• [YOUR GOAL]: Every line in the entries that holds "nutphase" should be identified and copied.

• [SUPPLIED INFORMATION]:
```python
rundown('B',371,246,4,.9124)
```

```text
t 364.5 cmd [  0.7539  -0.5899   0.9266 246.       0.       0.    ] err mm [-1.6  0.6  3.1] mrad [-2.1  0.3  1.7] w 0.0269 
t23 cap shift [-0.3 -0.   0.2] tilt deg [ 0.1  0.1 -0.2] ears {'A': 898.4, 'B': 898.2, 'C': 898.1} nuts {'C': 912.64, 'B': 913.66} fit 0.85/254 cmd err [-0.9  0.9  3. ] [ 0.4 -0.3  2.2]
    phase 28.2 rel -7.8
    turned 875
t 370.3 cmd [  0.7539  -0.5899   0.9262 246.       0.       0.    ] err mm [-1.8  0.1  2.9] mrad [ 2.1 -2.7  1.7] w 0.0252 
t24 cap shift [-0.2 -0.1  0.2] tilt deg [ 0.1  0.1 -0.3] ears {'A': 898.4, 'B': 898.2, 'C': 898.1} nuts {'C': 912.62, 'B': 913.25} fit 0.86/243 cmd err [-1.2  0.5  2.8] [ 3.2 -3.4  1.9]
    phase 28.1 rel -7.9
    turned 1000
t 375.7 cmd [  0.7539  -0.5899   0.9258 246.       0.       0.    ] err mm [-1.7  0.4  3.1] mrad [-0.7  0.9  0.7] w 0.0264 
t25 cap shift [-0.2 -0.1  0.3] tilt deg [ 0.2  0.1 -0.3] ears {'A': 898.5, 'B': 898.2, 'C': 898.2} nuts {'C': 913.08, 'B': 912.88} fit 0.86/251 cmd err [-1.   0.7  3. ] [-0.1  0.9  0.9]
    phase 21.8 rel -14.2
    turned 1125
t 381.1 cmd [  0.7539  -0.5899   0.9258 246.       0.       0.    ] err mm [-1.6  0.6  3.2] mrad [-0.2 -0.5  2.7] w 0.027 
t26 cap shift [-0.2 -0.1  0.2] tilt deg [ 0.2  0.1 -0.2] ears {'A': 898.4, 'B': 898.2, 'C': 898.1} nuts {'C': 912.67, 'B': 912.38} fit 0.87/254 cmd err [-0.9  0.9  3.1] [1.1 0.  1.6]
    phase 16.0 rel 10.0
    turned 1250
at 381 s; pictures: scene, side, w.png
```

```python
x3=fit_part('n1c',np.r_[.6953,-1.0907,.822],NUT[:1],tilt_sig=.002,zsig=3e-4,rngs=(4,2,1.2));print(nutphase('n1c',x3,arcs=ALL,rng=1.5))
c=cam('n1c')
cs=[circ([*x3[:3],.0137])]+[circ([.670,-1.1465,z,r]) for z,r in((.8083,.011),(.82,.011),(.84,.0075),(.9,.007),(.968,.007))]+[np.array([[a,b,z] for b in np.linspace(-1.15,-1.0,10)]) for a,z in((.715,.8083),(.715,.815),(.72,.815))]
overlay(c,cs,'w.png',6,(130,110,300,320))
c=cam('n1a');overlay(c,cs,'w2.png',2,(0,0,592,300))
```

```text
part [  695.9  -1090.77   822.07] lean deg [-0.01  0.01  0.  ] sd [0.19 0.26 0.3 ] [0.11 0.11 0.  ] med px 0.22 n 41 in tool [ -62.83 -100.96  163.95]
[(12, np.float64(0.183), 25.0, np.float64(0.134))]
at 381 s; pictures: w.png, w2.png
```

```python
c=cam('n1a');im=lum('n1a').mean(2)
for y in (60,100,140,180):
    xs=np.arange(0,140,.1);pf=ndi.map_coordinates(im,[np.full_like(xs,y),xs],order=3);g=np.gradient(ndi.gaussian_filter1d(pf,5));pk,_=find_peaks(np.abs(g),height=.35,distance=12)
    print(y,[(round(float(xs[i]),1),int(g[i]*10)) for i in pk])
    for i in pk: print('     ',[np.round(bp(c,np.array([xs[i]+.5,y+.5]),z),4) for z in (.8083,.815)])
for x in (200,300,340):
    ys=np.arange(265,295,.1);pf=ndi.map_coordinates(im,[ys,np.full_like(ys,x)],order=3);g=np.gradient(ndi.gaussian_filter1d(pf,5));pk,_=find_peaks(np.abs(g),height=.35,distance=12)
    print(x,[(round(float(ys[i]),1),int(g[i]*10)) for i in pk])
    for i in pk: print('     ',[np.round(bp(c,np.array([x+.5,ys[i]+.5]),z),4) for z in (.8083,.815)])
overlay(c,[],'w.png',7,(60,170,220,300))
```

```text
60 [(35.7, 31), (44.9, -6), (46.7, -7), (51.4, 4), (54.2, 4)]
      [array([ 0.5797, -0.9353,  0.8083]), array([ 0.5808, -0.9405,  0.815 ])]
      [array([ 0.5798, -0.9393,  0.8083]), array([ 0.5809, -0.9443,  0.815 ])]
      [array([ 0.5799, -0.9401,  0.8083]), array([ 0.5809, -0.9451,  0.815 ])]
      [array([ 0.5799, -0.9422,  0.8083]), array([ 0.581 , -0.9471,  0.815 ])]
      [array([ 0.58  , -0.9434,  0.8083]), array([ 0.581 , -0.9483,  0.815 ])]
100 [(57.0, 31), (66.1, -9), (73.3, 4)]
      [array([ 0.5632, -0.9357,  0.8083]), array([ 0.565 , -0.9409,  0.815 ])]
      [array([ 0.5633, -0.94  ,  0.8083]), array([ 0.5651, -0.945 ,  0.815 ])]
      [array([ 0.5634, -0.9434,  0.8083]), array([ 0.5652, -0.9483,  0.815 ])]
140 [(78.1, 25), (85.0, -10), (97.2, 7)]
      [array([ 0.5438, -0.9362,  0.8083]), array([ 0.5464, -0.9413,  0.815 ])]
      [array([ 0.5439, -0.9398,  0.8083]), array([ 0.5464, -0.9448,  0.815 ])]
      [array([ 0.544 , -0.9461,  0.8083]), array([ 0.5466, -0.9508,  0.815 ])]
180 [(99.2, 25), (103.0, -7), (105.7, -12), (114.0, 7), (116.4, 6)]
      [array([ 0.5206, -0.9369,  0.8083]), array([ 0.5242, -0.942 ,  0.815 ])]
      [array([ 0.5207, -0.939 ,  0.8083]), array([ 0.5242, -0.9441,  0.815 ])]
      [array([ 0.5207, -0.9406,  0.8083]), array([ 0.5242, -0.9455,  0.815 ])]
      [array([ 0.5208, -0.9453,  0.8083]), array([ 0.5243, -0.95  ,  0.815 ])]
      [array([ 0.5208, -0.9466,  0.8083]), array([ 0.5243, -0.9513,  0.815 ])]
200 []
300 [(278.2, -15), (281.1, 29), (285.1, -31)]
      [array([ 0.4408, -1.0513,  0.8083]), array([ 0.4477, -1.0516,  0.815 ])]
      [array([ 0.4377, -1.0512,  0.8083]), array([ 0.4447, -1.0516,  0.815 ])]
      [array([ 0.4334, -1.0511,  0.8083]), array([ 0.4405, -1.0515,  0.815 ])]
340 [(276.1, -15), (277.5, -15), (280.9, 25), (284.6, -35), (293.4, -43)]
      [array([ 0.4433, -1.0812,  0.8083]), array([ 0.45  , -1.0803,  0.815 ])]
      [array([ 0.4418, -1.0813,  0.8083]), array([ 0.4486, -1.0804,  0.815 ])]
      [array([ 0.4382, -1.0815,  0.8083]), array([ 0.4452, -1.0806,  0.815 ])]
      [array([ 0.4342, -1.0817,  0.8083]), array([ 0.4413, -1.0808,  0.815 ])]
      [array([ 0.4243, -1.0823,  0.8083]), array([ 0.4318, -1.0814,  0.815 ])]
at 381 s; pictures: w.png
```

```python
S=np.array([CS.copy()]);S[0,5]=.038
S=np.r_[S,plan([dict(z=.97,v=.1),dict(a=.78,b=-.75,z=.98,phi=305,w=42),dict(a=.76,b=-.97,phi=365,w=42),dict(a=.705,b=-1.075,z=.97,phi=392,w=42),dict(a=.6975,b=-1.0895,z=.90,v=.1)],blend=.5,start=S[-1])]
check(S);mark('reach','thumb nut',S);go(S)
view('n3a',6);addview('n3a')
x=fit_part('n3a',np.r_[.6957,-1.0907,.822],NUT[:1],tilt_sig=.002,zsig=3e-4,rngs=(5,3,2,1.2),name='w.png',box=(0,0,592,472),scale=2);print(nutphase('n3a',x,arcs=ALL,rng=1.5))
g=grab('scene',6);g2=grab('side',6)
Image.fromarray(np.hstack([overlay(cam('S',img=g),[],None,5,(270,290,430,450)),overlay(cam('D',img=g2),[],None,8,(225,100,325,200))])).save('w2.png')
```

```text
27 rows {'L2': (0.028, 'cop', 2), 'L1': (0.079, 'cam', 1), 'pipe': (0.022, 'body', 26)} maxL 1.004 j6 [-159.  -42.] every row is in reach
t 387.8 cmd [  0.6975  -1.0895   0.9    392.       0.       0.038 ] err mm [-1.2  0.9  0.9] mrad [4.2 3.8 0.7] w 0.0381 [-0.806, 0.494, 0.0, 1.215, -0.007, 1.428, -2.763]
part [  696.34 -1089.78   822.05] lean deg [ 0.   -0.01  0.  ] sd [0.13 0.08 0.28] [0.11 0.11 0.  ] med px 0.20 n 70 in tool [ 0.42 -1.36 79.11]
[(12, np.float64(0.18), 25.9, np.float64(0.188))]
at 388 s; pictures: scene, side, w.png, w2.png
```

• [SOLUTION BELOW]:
x3=fit_part('n1c',np.r_[.6953,-1.0907,.822],NUT[:1],tilt_sig=.002,zsig=3e-4,rngs=(4,2,1.2));print(nutphase('n1c',x3,arcs=ALL,rng=1.5))
x=fit_part('n3a',np.r_[.6957,-1.0907,.822],NUT[:1],tilt_sig=.002,zsig=3e-4,rngs=(5,3,2,1.2),name='w.png',box=(0,0,592,472),scale=2);print(nutphase('n3a',x,arcs=ALL,rng=1.5))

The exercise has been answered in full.